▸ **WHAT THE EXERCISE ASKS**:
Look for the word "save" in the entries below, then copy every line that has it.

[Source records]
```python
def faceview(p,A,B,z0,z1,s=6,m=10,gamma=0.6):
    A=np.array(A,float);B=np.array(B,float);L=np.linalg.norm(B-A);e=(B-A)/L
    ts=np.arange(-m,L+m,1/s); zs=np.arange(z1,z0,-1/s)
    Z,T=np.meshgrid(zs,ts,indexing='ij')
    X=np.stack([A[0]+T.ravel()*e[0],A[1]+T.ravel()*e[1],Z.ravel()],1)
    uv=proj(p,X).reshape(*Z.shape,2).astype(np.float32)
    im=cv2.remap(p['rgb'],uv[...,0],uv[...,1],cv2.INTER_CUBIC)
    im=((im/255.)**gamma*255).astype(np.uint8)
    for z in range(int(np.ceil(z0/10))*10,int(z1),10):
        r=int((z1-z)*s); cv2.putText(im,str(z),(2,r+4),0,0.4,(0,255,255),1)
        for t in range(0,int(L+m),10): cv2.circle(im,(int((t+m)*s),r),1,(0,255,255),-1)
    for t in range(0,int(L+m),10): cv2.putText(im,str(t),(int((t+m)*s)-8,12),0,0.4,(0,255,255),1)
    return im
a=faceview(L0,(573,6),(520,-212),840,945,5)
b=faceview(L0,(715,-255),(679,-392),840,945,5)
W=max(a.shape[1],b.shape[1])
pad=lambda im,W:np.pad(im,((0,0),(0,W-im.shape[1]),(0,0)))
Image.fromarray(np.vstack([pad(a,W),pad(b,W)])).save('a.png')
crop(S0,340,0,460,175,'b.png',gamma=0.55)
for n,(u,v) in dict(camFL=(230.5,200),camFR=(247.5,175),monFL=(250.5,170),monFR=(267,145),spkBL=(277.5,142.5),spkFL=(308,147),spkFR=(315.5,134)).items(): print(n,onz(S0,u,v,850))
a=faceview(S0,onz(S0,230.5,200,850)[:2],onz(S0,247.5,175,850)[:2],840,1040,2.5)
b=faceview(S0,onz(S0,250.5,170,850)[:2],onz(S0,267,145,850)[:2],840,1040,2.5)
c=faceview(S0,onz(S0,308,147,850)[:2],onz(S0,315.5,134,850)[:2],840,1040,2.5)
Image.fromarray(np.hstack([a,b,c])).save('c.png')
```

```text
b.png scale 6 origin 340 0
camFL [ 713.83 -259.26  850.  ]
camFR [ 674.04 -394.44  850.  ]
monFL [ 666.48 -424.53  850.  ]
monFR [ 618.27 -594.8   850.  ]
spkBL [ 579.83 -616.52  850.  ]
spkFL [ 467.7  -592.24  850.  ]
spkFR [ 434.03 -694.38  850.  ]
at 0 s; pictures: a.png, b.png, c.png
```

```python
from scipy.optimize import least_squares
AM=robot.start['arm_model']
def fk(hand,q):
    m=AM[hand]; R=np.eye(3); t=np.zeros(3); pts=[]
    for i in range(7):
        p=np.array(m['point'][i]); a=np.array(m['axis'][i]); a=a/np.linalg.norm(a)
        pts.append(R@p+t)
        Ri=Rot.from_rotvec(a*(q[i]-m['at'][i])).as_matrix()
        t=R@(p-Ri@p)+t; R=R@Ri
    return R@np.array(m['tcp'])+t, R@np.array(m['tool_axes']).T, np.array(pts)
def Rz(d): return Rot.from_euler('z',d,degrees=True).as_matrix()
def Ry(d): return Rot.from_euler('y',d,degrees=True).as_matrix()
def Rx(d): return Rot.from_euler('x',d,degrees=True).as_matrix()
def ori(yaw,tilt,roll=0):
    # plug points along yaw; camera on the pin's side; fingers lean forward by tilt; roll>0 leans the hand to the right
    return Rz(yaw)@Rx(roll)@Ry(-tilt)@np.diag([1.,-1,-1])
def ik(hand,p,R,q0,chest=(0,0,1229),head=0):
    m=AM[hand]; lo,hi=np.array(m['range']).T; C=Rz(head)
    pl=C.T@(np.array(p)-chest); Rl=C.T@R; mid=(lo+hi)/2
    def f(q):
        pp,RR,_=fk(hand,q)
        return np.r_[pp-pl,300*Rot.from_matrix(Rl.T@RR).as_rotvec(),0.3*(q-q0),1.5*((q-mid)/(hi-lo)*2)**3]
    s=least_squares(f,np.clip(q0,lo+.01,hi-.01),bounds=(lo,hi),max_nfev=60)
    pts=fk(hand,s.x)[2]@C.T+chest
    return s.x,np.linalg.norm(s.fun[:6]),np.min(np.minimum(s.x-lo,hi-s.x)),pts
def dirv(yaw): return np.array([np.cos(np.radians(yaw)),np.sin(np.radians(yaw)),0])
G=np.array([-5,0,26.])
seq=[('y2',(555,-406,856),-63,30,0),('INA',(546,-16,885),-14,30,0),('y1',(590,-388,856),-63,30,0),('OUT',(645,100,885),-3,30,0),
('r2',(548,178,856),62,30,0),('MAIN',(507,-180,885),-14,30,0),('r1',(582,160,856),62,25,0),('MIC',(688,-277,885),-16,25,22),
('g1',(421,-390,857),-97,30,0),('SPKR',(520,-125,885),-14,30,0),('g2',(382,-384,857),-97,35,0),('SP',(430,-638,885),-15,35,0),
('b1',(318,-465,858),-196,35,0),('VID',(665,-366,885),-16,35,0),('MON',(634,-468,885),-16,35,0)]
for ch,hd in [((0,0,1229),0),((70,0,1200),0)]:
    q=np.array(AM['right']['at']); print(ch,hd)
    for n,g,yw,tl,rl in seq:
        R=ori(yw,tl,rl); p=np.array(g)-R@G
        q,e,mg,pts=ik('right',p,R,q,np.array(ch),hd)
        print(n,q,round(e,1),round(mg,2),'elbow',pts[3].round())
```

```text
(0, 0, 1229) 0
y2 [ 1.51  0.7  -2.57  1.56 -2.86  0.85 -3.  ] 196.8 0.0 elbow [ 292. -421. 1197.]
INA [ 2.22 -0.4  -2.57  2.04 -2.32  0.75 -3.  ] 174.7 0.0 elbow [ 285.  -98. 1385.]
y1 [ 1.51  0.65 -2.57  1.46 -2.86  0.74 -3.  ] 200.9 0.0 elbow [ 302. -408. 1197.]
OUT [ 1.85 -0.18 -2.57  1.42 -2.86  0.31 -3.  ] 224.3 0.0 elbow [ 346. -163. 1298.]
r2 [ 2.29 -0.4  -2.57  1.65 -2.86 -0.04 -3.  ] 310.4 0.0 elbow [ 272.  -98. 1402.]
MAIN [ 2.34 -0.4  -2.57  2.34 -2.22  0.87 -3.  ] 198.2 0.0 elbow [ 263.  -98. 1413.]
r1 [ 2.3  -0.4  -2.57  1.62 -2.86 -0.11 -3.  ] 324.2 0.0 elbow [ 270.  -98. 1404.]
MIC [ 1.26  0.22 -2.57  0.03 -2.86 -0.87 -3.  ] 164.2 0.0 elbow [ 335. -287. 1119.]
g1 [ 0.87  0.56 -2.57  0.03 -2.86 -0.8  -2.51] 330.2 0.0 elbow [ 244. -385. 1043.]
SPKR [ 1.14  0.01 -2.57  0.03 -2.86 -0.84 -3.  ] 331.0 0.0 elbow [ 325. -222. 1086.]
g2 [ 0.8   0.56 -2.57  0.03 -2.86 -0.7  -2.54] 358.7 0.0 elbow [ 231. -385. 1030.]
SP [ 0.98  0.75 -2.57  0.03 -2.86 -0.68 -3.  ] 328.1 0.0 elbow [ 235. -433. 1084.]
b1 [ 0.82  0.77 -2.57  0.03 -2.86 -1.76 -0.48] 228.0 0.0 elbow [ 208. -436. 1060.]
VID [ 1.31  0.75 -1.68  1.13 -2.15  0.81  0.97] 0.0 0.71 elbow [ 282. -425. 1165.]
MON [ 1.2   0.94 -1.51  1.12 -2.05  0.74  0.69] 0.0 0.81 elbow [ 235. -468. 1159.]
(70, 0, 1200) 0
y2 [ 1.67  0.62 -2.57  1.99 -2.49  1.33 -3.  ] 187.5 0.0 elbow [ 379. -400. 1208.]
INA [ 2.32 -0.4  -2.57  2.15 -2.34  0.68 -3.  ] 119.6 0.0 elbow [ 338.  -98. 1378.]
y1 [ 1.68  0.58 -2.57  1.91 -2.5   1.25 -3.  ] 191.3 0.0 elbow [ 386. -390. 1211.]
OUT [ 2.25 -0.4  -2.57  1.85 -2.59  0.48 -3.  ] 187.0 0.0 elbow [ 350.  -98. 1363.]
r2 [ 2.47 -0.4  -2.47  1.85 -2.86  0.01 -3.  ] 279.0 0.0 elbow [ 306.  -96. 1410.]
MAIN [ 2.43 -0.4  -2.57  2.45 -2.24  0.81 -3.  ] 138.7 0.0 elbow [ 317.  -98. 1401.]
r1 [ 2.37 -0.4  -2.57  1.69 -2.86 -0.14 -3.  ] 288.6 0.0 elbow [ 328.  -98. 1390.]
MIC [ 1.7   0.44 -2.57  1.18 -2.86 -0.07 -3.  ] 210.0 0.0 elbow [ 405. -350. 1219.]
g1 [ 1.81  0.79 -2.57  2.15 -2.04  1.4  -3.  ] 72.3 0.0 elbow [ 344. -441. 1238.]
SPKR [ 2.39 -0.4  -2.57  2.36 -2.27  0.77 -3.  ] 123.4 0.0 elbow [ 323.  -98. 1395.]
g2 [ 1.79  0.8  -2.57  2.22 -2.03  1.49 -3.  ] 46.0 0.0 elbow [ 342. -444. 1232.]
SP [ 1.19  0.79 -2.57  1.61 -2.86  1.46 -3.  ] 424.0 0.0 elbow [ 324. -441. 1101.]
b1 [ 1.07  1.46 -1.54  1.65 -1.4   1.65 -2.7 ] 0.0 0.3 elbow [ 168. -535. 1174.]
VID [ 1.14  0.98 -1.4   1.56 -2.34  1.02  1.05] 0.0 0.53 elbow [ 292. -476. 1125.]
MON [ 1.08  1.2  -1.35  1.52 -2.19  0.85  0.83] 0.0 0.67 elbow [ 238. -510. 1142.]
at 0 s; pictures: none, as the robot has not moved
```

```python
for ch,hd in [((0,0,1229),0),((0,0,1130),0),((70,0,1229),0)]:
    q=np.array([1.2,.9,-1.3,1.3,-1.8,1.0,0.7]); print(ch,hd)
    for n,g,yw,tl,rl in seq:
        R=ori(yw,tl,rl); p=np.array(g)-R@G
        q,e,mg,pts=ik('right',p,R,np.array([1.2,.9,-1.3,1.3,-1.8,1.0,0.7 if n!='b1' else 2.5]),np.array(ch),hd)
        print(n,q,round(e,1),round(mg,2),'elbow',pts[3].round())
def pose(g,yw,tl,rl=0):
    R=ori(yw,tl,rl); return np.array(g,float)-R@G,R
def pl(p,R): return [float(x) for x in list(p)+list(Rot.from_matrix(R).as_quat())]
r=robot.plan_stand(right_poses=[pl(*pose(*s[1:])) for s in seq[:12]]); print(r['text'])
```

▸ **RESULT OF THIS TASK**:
Image.fromarray(np.vstack([pad(a,W),pad(b,W)])).save('a.png')
Image.fromarray(np.hstack([a,b,c])).save('c.png')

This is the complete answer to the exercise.